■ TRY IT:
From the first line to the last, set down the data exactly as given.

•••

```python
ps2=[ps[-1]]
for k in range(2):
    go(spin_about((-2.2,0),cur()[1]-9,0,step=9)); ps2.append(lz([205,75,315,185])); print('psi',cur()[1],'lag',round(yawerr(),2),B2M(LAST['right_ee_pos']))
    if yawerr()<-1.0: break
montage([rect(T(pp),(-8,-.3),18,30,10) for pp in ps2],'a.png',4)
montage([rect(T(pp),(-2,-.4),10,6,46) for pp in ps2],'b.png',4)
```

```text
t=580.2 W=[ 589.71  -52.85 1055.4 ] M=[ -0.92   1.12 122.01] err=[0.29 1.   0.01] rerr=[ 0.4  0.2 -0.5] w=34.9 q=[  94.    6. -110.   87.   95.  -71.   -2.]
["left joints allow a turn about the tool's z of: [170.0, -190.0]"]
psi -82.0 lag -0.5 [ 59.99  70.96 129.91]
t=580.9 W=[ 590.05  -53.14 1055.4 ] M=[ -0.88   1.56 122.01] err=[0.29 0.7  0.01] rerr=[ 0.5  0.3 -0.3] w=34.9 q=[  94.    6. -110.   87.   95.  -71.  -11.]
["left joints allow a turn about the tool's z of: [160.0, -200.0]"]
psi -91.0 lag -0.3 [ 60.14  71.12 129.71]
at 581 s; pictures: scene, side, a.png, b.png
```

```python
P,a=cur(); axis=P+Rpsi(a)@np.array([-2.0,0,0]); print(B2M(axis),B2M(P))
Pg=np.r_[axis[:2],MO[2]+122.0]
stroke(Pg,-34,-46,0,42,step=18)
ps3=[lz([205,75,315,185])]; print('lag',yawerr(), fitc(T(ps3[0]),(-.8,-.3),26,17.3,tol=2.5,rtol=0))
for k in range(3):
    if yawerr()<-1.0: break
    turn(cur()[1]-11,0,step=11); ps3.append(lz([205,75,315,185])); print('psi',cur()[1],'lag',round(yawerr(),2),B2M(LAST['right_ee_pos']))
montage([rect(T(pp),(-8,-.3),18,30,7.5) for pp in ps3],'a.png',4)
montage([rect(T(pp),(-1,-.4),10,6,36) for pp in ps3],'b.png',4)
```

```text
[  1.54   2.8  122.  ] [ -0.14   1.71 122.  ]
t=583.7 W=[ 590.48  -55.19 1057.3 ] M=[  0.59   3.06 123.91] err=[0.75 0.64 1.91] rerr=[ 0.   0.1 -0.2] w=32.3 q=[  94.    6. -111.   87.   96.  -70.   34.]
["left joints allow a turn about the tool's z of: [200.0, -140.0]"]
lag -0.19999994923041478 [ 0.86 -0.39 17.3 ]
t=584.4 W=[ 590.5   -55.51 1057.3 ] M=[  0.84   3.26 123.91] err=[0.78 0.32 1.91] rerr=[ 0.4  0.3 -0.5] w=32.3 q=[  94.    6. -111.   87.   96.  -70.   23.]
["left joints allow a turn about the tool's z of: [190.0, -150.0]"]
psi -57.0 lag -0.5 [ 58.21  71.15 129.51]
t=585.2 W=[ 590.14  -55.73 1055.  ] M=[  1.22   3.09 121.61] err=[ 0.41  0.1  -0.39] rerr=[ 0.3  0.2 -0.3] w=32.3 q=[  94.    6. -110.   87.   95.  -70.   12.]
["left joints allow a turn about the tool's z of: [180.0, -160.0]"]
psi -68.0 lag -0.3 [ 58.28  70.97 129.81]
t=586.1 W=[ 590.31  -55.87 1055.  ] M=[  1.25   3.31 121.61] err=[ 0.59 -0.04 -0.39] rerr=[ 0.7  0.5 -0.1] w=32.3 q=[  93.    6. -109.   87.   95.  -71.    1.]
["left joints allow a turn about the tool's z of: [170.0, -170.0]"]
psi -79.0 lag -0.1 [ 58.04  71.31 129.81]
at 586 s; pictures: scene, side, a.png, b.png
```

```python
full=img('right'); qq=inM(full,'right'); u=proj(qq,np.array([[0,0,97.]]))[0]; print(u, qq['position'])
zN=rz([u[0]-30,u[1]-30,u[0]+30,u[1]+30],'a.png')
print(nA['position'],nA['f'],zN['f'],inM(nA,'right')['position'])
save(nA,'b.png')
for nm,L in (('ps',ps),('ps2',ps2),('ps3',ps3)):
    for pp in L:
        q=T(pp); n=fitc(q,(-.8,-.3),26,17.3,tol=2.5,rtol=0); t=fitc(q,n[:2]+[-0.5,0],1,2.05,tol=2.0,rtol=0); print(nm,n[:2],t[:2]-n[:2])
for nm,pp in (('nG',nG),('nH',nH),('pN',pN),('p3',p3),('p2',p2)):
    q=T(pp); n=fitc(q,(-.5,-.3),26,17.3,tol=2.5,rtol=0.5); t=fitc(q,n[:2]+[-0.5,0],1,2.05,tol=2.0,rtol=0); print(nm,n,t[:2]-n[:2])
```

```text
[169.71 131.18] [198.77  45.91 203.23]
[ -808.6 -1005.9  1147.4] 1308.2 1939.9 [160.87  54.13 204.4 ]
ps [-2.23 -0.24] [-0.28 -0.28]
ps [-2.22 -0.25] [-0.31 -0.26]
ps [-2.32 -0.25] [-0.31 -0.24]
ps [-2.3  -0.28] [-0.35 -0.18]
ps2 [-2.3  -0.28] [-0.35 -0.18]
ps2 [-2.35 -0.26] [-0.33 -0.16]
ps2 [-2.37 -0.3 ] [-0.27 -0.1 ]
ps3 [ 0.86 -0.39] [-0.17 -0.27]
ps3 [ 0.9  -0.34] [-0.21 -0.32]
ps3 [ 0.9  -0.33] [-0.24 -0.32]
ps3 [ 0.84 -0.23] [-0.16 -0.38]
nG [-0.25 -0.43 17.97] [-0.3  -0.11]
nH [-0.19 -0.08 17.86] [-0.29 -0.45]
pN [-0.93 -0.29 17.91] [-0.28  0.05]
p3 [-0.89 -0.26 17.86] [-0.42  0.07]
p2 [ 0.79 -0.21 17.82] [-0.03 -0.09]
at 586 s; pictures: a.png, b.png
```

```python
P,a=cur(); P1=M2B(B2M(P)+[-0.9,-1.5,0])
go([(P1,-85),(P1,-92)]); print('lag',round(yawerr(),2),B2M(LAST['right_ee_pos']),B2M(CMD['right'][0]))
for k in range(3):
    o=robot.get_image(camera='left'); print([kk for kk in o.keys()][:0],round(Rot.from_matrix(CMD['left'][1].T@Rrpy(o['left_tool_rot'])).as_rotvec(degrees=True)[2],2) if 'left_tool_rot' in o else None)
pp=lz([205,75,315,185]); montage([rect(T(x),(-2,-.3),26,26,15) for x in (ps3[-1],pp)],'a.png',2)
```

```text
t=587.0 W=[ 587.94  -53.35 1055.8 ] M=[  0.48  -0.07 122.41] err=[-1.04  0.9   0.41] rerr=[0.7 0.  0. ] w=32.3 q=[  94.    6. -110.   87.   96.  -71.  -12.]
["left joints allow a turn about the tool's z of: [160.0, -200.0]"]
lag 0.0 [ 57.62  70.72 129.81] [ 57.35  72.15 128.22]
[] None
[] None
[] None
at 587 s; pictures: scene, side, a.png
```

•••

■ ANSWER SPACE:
```python
ps2=[ps[-1]]
for k in range(2):
    go(spin_about((-2.2,0),cur()[1]-9,0,step=9)); ps2.append(lz([205,75,315,185])); print('psi',cur()[1],'lag',round(yawerr(),2),B2M(LAST['right_ee_pos']))
    if yawerr()<-1.0: break
montage([rect(T(pp),(-8,-.3),18,30,10) for pp in ps2],'a.png',4)
montage([rect(T(pp),(-2,-.4),10,6,46) for pp in ps2],'b.png',4)
```

```text
t=580.2 W=[ 589.71  -52.85 1055.4 ] M=[ -0.92   1.12 122.01] err=[0.29 1.   0.01] rerr=[ 0.4  0.2 -0.5] w=34.9 q=[  94.    6. -110.   87.   95.  -71.   -2.]
["left joints allow a turn about the tool's z of: [170.0, -190.0]"]
psi -82.0 lag -0.5 [ 59.99  70.96 129.91]
t=580.9 W=[ 590.05  -53.14 1055.4 ] M=[ -0.88   1.56 122.01] err=[0.29 0.7  0.01] rerr=[ 0.5  0.3 -0.3] w=34.9 q=[  94.    6. -110.   87.   95.  -71.  -11.]
["left joints allow a turn about the tool's z of: [160.0, -200.0]"]
psi -91.0 lag -0.3 [ 60.14  71.12 129.71]
at 581 s; pictures: scene, side, a.png, b.png
```

```python
P,a=cur(); axis=P+Rpsi(a)@np.array([-2.0,0,0]); print(B2M(axis),B2M(P))
Pg=np.r_[axis[:2],MO[2]+122.0]
stroke(Pg,-34,-46,0,42,step=18)
ps3=[lz([205,75,315,185])]; print('lag',yawerr(), fitc(T(ps3[0]),(-.8,-.3),26,17.3,tol=2.5,rtol=0))
for k in range(3):
    if yawerr()<-1.0: break
    turn(cur()[1]-11,0,step=11); ps3.append(lz([205,75,315,185])); print('psi',cur()[1],'lag',round(yawerr(),2),B2M(LAST['right_ee_pos']))
montage([rect(T(pp),(-8,-.3),18,30,7.5) for pp in ps3],'a.png',4)
montage([rect(T(pp),(-1,-.4),10,6,36) for pp in ps3],'b.png',4)
```

```text
[  1.54   2.8  122.  ] [ -0.14   1.71 122.  ]
t=583.7 W=[ 590.48  -55.19 1057.3 ] M=[  0.59   3.06 123.91] err=[0.75 0.64 1.91] rerr=[ 0.   0.1 -0.2] w=32.3 q=[  94.    6. -111.   87.   96.  -70.   34.]
["left joints allow a turn about the tool's z of: [200.0, -140.0]"]
lag -0.19999994923041478 [ 0.86 -0.39 17.3 ]
t=584.4 W=[ 590.5   -55.51 1057.3 ] M=[  0.84   3.26 123.91] err=[0.78 0.32 1.91] rerr=[ 0.4  0.3 -0.5] w=32.3 q=[  94.    6. -111.   87.   96.  -70.   23.]
["left joints allow a turn about the tool's z of: [190.0, -150.0]"]
psi -57.0 lag -0.5 [ 58.21  71.15 129.51]
t=585.2 W=[ 590.14  -55.73 1055.  ] M=[  1.22   3.09 121.61] err=[ 0.41  0.1  -0.39] rerr=[ 0.3  0.2 -0.3] w=32.3 q=[  94.    6. -110.   87.   95.  -70.   12.]
["left joints allow a turn about the tool's z of: [180.0, -160.0]"]
psi -68.0 lag -0.3 [ 58.28  70.97 129.81]
t=586.1 W=[ 590.31  -55.87 1055.  ] M=[  1.25   3.31 121.61] err=[ 0.59 -0.04 -0.39] rerr=[ 0.7  0.5 -0.1] w=32.3 q=[  93.    6. -109.   87.   95.  -71.    1.]
["left joints allow a turn about the tool's z of: [170.0, -170.0]"]
psi -79.0 lag -0.1 [ 58.04  71.31 129.81]
at 586 s; pictures: scene, side, a.png, b.png
```

```python
full=img('right'); qq=inM(full,'right'); u=proj(qq,np.array([[0,0,97.]]))[0]; print(u, qq['position'])
zN=rz([u[0]-30,u[1]-30,u[0]+30,u[1]+30],'a.png')
print(nA['position'],nA['f'],zN['f'],inM(nA,'right')['position'])
save(nA,'b.png')
for nm,L in (('ps',ps),('ps2',ps2),('ps3',ps3)):
    for pp in L:
        q=T(pp); n=fitc(q,(-.8,-.3),26,17.3,tol=2.5,rtol=0); t=fitc(q,n[:2]+[-0.5,0],1,2.05,tol=2.0,rtol=0); print(nm,n[:2],t[:2]-n[:2])
for nm,pp in (('nG',nG),('nH',nH),('pN',pN),('p3',p3),('p2',p2)):
    q=T(pp); n=fitc(q,(-.5,-.3),26,17.3,tol=2.5,rtol=0.5); t=fitc(q,n[:2]+[-0.5,0],1,2.05,tol=2.0,rtol=0); print(nm,n,t[:2]-n[:2])
```

```text
[169.71 131.18] [198.77  45.91 203.23]
[ -808.6 -1005.9  1147.4] 1308.2 1939.9 [160.87  54.13 204.4 ]
ps [-2.23 -0.24] [-0.28 -0.28]
ps [-2.22 -0.25] [-0.31 -0.26]
ps [-2.32 -0.25] [-0.31 -0.24]
ps [-2.3  -0.28] [-0.35 -0.18]
ps2 [-2.3  -0.28] [-0.35 -0.18]
ps2 [-2.35 -0.26] [-0.33 -0.16]
ps2 [-2.37 -0.3 ] [-0.27 -0.1 ]
ps3 [ 0.86 -0.39] [-0.17 -0.27]
ps3 [ 0.9  -0.34] [-0.21 -0.32]
ps3 [ 0.9  -0.33] [-0.24 -0.32]
ps3 [ 0.84 -0.23] [-0.16 -0.38]
nG [-0.25 -0.43 17.97] [-0.3  -0.11]
nH [-0.19 -0.08 17.86] [-0.29 -0.45]
pN [-0.93 -0.29 17.91] [-0.28  0.05]
p3 [-0.89 -0.26 17.86] [-0.42  0.07]
p2 [ 0.79 -0.21 17.82] [-0.03 -0.09]
at 586 s; pictures: a.png, b.png
```

```python
P,a=cur(); P1=M2B(B2M(P)+[-0.9,-1.5,0])
go([(P1,-85),(P1,-92)]); print('lag',round(yawerr(),2),B2M(LAST['right_ee_pos']),B2M(CMD['right'][0]))
for k in range(3):
    o=robot.get_image(camera='left'); print([kk for kk in o.keys()][:0],round(Rot.from_matrix(CMD['left'][1].T@Rrpy(o['left_tool_rot'])).as_rotvec(degrees=True)[2],2) if 'left_tool_rot' in o else None)
pp=lz([205,75,315,185]); montage([rect(T(x),(-2,-.3),26,26,15) for x in (ps3[-1],pp)],'a.png',2)
```

```text
t=587.0 W=[ 587.94  -53.35 1055.8 ] M=[  0.48  -0.07 122.41] err=[-1.04  0.9   0.41] rerr=[0.7 0.  0. ] w=32.3 q=[  94.    6. -110.   87.   96.  -71.  -12.]
["left joints allow a turn about the tool's z of: [160.0, -200.0]"]
lag 0.0 [ 57.62  70.72 129.81] [ 57.35  72.15 128.22]
[] None
[] None
[] None
at 587 s; pictures: scene, side, a.png
```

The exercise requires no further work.